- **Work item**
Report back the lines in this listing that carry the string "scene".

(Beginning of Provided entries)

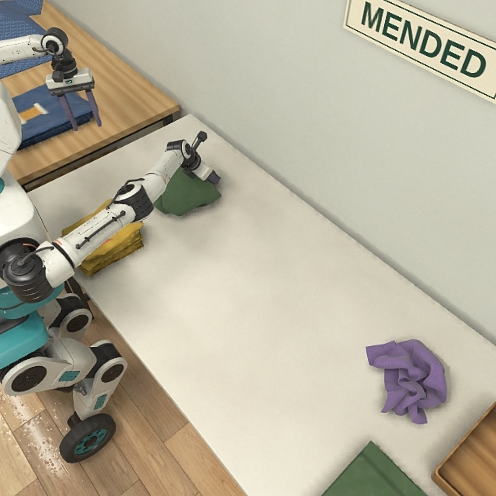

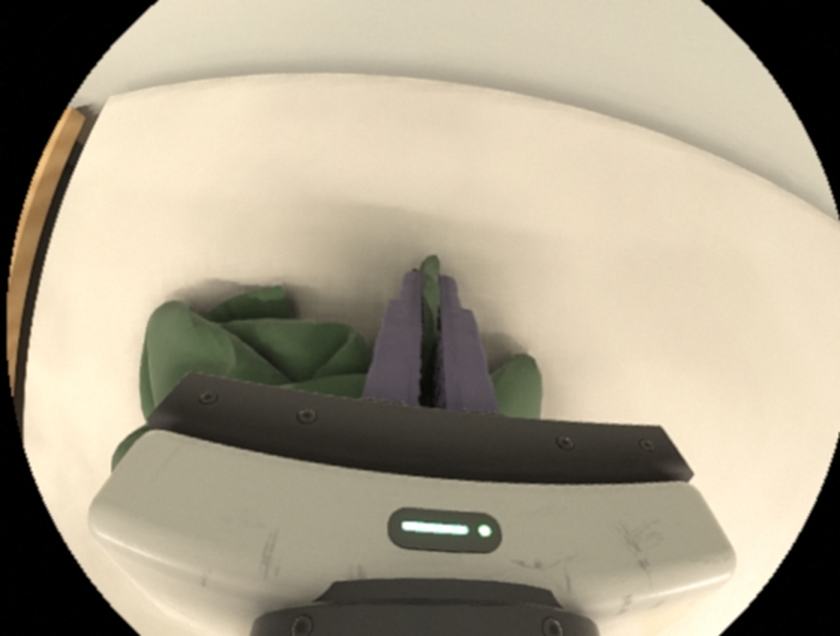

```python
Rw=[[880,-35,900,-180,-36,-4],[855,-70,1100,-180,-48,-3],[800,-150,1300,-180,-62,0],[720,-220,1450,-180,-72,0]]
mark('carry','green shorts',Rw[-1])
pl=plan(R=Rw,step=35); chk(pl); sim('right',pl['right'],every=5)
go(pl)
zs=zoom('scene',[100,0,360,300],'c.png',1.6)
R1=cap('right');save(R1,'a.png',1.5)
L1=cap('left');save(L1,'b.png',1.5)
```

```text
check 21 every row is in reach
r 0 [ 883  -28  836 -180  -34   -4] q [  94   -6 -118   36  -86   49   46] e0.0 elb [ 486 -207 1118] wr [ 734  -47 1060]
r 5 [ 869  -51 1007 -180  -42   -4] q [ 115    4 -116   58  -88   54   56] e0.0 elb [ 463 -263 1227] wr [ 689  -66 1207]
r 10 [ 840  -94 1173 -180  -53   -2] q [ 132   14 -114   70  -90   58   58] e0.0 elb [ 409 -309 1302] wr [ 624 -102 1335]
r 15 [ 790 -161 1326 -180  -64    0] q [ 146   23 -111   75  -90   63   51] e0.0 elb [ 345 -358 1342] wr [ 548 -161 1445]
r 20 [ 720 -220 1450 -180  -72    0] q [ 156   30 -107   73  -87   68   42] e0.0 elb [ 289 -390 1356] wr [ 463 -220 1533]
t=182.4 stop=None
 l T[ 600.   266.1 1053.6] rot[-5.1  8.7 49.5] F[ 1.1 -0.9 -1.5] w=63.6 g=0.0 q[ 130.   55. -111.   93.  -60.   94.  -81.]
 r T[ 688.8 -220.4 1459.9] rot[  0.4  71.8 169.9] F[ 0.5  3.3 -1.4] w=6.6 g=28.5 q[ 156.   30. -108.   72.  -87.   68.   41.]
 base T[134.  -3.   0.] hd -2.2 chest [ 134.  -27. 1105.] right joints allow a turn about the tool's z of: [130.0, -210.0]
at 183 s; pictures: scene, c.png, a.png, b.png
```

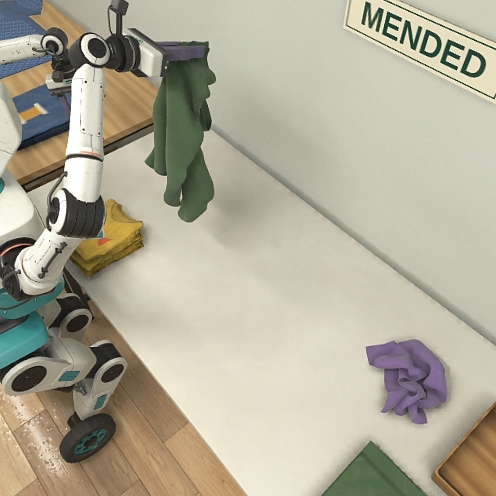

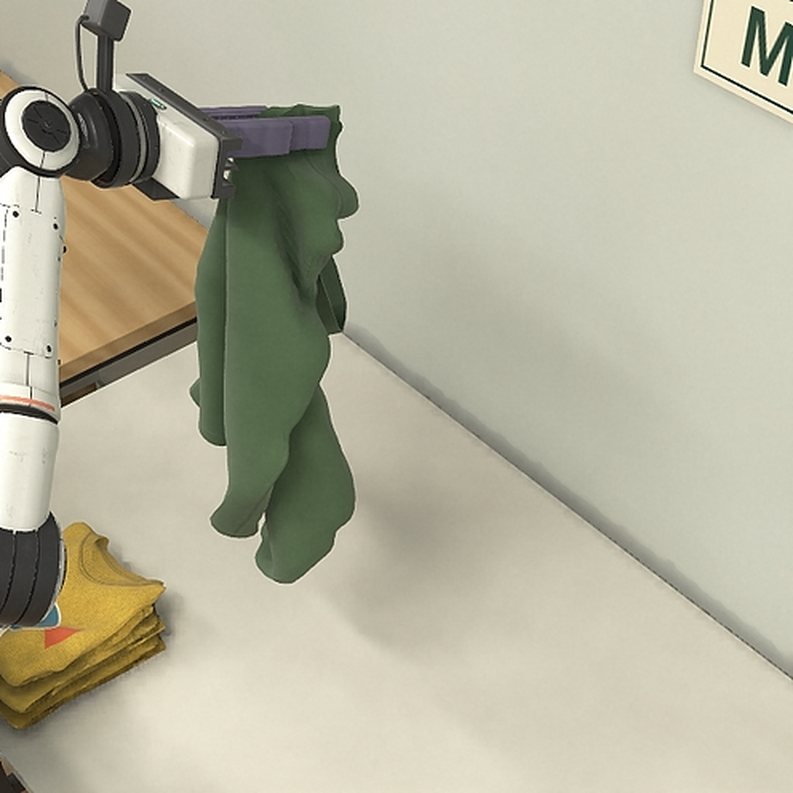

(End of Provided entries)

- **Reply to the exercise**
zs=zoom('scene',[100,0,360,300],'c.png',1.6)
at 183 s; pictures: scene, c.png, a.png, b.png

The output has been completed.